Depuis longtemps, la durée du sommeil a été associée au risque de maladies chroniques, mais ses effets sur le vieillissement biologique des différents organes ont été peu explorés à large échelle. Une nouvelle étude propose, pour la première fois, une cartographie systémique du lien entre sommeil et horloges biologiques du vieillissement.

Des études précédentes avaient déjà démontré une association en U entre la durée du sommeil et certaines horloges de vieillissement phénotypiques cérébrales.1,2 Cette nouvelle étude étend cette analyse à l’ensemble des organes et à l’échelle moléculaire en utilisant différentes données « omiques » (génomique, protéomique, métabolomique, etc.). Son objectif est triple : cartographier les associations entre sommeil et horloges biologiques multi-organes et multi-omiques ; évaluer le lien entre durée anormale du sommeil et mortalité toutes causes confondues / maladies systémiques ; explorer les voies par lesquelles le sommeil influence la dépression à un âge avancé.

L’étude s’est appuyée sur les données d’environ 500 000 participants de la cohorte UK Biobank , âgés de 37 à 84 ans. La durée du sommeil a été mesurée par questionnaire déclaratif. 23 horloges biologiques du vieillissement ont été définies à partir de données d’IRM multi-organes (7 horloges), de la protéomique plasmatique (11 horloges) et de la métabolomique plasmatique (5 horloges).

Les résultats, parus dans Nature en mai 2026,3 indiquent que 9 de ces 23 horloges présentent une relation significative non linéaire en U avec la durée du sommeil. Les valeurs minimales de vieillissement biologique sont obtenues entre 6,4 et 7,8 heures de sommeil, selon l’organe et le sexe. Le vieillissement cérébral évalué par la protéomique présente l’association en U la plus marquée avec la durée du sommeil (p < 1 × 10⁻²⁰), témoignant d’une forte non linéarité de cette association. L’horloge fondée sur les métabolites du système endocrinien et les horloges fondées sur l’IRM des tissus cérébraux, adipeux et pancréatiques présentent également des associations en U significatives.

Sur le plan clinique, 153 associations significatives ont été identifiées entre une durée de sommeil anormale et la survenue de maladies incidentes, notamment en cas de sommeil court (hazard ratio [HR] de 1,20 à 6,69). Ce dernier est associé à une mortalité toutes causes confondues augmentée de 50 % (HR = 1,50 ; IC 95 % : 1,44 - 1,55 ; p < 1 × 10⁻²⁰) contre une augmentation de 40 % pour le sommeil long (HR = 1,40 ; IC 95 % : 1,36 - 1,44 ; p < 1 × 10⁻²⁰). Les corrélations génétiques révèlent que le sommeil court est associé à un profil systémique large (maladies CV, métaboliques, musculosquelettiques et psychiatriques), tandis que le sommeil long présente des corrélations génétiques plus restreintes, principalement avec des troubles neuropsychiatriques (trouble dépressif majeur, schizophrénie, trouble bipolaire, TDAH, migraine).

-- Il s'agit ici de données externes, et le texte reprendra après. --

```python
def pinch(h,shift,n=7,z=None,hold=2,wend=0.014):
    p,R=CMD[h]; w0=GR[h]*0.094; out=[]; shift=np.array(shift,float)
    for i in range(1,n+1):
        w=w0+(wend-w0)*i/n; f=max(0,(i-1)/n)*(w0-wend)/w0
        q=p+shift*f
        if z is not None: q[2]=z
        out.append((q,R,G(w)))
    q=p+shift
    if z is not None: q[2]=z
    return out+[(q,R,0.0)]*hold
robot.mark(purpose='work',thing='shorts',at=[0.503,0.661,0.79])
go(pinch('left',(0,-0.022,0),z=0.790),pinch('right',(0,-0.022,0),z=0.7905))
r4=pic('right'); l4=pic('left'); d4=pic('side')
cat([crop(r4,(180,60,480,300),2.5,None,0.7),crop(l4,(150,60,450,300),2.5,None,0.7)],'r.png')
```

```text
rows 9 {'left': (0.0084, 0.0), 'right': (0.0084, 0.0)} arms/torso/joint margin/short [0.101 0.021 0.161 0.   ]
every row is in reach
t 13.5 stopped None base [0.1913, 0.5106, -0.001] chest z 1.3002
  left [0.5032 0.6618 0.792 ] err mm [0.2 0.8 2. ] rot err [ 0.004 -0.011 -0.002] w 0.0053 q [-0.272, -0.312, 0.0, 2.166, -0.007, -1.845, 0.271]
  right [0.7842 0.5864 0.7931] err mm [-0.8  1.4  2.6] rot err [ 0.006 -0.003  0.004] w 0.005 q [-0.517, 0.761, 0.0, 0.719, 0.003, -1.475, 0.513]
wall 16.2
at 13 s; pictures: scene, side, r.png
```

Cette étude propose la première cartographie transorganes et multi-omique du lien entre sommeil et vieillissement biologique, démontrant que dormir entre 6 et 8 heures minimise le vieillissement biologique systémique. En pratique, une durée de sommeil chroniquement inférieure à 6 heures ou supérieure à 8 heures devrait être perçue comme un signal d’alerte clinique et non comme un simple mode de vie. Ces résultats soulignent l’intérêt de considérer la durée du sommeil comme un facteur de risque potentiellement modifiable et d’y porter une attention particulière lors du suivi.

Lamesure du sommeil dans l’étude repose toutefois exclusivement sur la déclaration, source potentielle de biais, et ne capture pas la qualité du sommeil, sa fragmentation, ni les troubles associés (insomnie, SAOS, etc.). Par ailleurs, les auteurs soulignent que le design transversal de l’étude impose une certaine prudence dans l’interprétation du sommeil long : celui-ci pourrait être la conséquence d’une maladie chronique sous-jacente ou d’une dépression plutôt que sa cause.

Références
1. You Y, Chen Y, Liu R, et al. Inverted U-shaped relationship between sleep duration and phenotypic age in US adults: A population-based study.  Sci Rep 2024;14(1):6247.
2. Wang X, Yan X, Li M, et al. U-shaped association between sleep duration and biological aging: Evidence from the UK Biobank study.  Aging Cell 2024;23(7):e14159.
3. The MULTI Consortium, O’Toole CK, Song Z, et al. Sleep chart of biological ageing clocks in middle and late life.  Nature 13 mai 2026.